A fund managers who is highly qualified and professional make the investment decisions relating to stock selection of stock, timing of investment, reviewing and rebalancing the portfolio periodically.

A mutual fund is set up by a sponsor, who is promoter

Eg HDFC AND STANDARD LIFE INVESTMENTS LTD

Trustees are appointed to take care of the interests of the investors in the varioys schemes

Eg

HDFC TRUSTEE COMPANY LTD

An AMC is appointed to manage the activities related to launching a scheme, marketing it , collecting funds, investing the funds according to scheme's objectives

Eg

HDFC ASSET MANAGEMENT COMPANY LTD.

The AMC creates product with the approval of the TRUSTEES & SEBI . Which includes the details regarding scheme , expenses and objectives.

Investment objectives

scheme is defined by its investment objectives which indicates what the schemes, which type of securities to be selected & way the fund will be managed.

Units

Amount invested by the investors will be in form of units like in stock mkt as a share

Net Assets

The assets of a MF scheme are the current value of the portfolio of securities held live , cash & receivables. Among this fees & expenses related to managing fund will be deducted

NAV

In simple terms price

The NAV per unit if scheme is calculated to

Net Assets/ No.of outstanding units of scheme.

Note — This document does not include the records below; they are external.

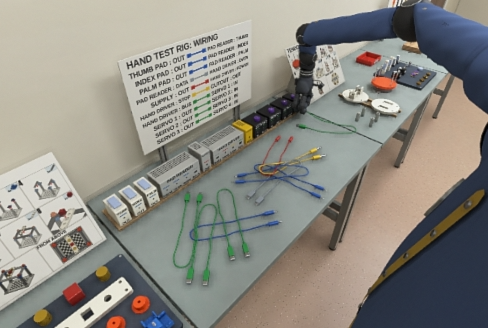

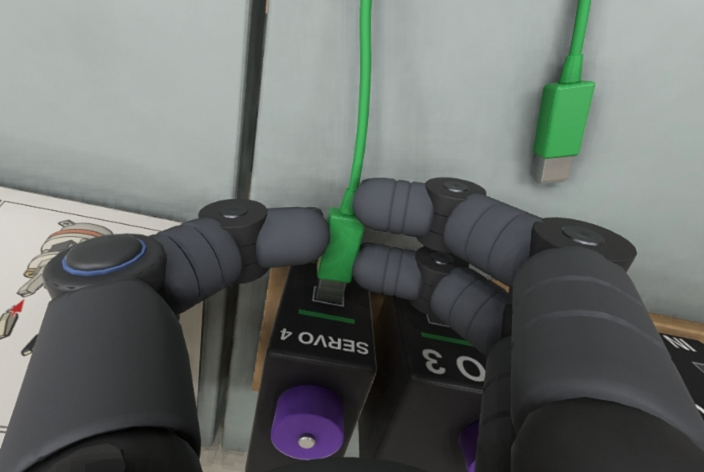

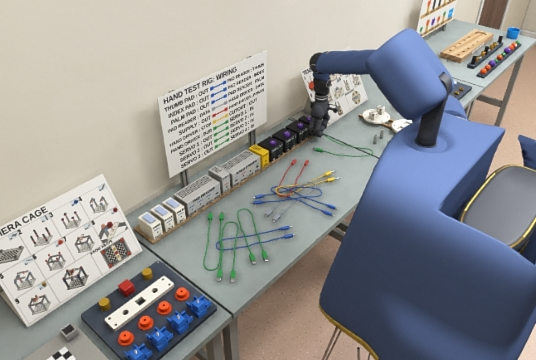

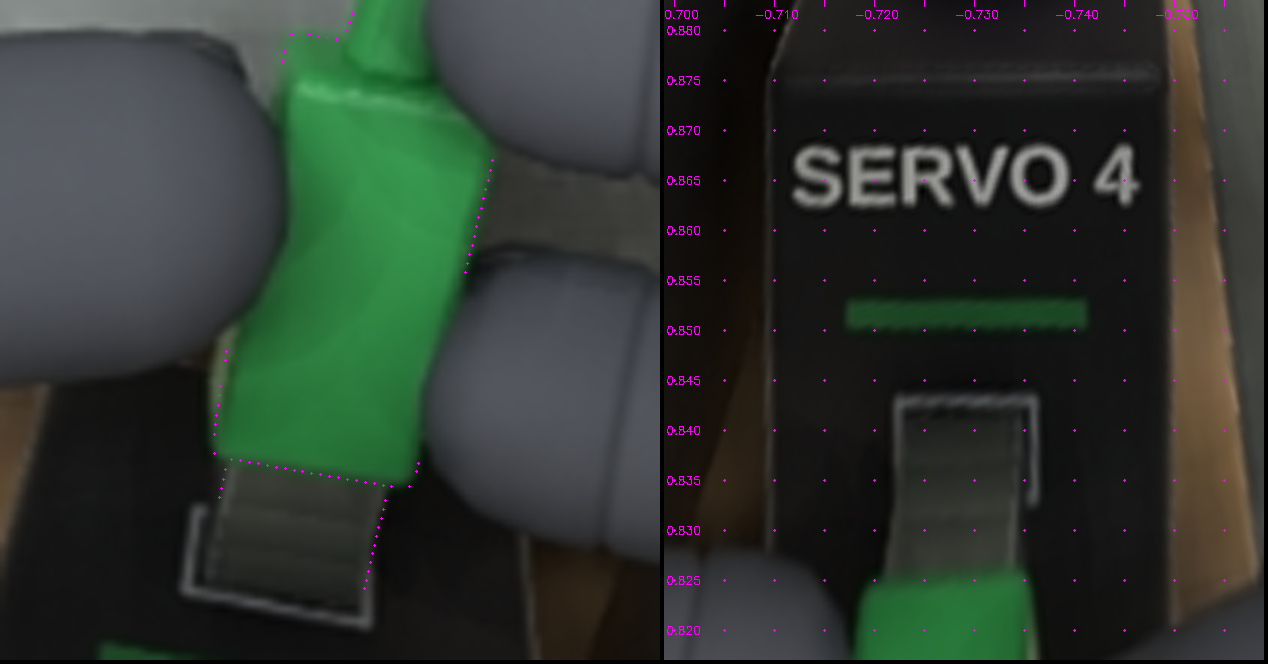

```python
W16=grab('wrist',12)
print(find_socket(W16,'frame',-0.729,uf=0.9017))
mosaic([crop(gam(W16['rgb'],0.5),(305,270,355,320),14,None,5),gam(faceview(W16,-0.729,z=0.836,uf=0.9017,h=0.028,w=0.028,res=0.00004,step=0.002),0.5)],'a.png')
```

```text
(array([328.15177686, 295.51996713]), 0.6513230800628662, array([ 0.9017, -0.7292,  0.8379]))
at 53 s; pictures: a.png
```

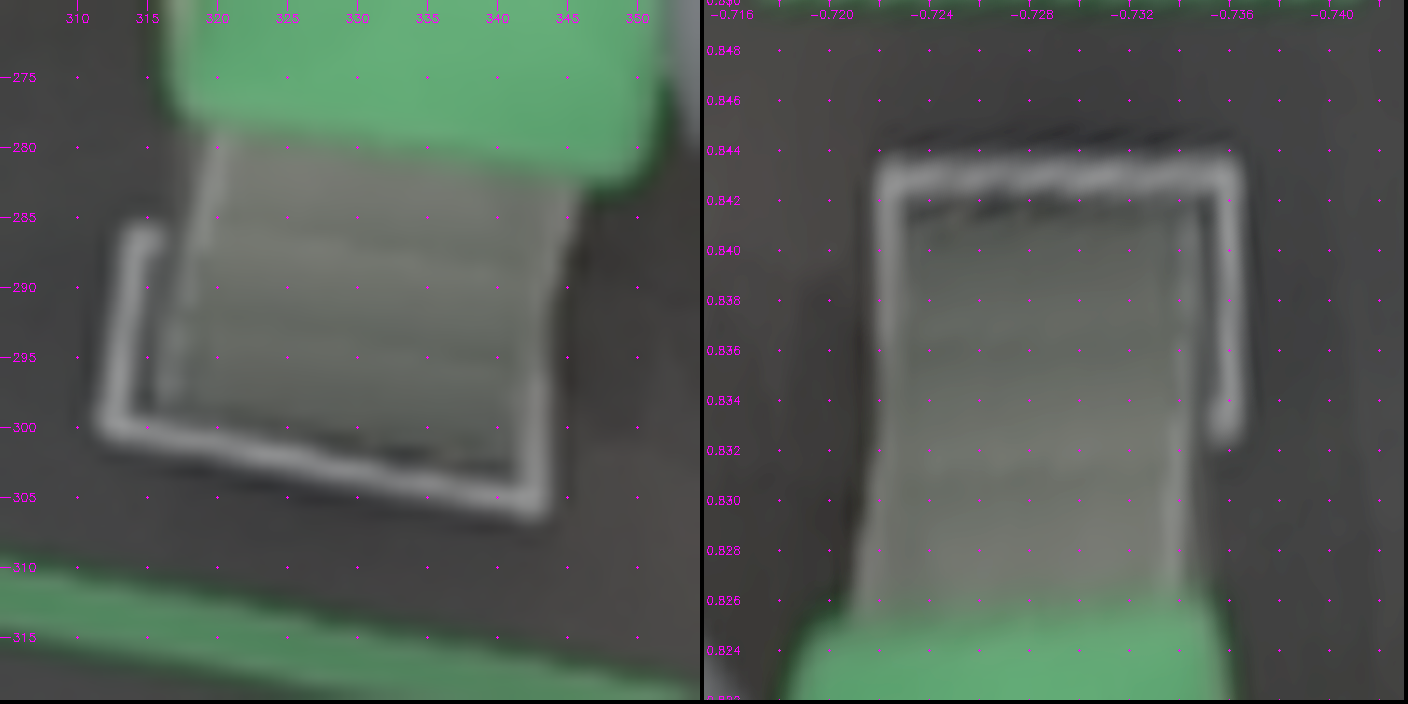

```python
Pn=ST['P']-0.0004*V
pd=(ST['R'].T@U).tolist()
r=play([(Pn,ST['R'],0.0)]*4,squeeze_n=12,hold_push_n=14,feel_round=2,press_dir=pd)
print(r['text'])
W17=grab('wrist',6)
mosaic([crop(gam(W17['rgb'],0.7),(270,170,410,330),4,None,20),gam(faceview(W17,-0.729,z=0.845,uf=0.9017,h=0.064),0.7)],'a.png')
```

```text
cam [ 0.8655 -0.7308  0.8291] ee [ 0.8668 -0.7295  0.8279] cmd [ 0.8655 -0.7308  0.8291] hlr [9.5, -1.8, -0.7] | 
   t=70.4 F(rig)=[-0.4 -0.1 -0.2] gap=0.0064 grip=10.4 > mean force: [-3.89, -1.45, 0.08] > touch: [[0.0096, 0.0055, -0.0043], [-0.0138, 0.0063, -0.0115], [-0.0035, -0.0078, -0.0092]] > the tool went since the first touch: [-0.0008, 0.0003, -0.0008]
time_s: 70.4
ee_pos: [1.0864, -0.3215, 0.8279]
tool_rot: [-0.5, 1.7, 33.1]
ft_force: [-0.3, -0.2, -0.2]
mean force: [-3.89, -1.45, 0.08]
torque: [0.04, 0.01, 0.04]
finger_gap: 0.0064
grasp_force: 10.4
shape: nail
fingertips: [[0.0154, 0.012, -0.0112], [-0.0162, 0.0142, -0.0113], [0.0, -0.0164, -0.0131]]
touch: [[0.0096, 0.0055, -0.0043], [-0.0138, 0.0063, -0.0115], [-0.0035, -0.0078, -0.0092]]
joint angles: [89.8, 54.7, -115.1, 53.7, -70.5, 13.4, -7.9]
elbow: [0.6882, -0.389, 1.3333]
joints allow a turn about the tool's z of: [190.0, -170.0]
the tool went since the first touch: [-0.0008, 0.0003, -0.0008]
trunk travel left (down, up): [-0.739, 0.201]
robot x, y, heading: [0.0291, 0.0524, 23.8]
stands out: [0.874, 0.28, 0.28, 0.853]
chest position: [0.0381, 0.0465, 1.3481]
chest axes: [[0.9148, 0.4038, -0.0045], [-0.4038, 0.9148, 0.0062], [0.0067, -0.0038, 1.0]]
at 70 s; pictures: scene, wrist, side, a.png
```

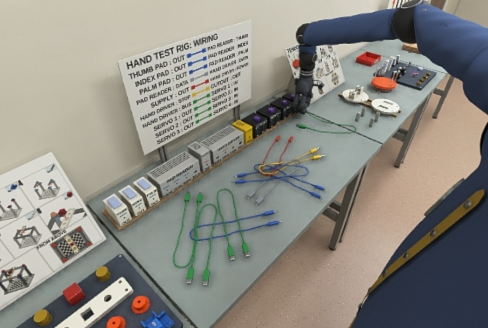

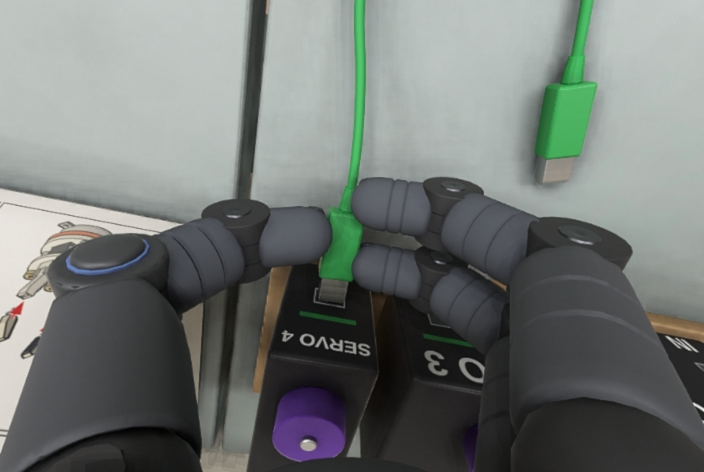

The NAV of the scheme will change with the change in the ner assets of the scheme.

Open added fund

Open value fund is like melodrama serial.😉

Any time you can enter for buying and any time you can redeem.

Close ended fund

Close ended fund is like movie time .😉

You have to buy at fixed time with fixed price.

REGULATORY FRAMEWORK

SEBI

Primary regulator which guides on launching scheme, creating & managing portfolio, investor protection, investors services , rules & responsibilities of the constituents

RBI involved for separate atea which involves foreign exchange transaction

MUTUAL FUND products

1) Equity fund

2) Debt fund

3) Hybrid fund

4) Real Estate Fund

In Equity funds there are several types of fund available

Passive & Active funds'

Passive fund invest in the companies represent in an index such as nifty or sensex. In the same propotion as the company's representation in the index.

Diversified equity funds

Diversified equity funds invest across segment , sectors and size of companies.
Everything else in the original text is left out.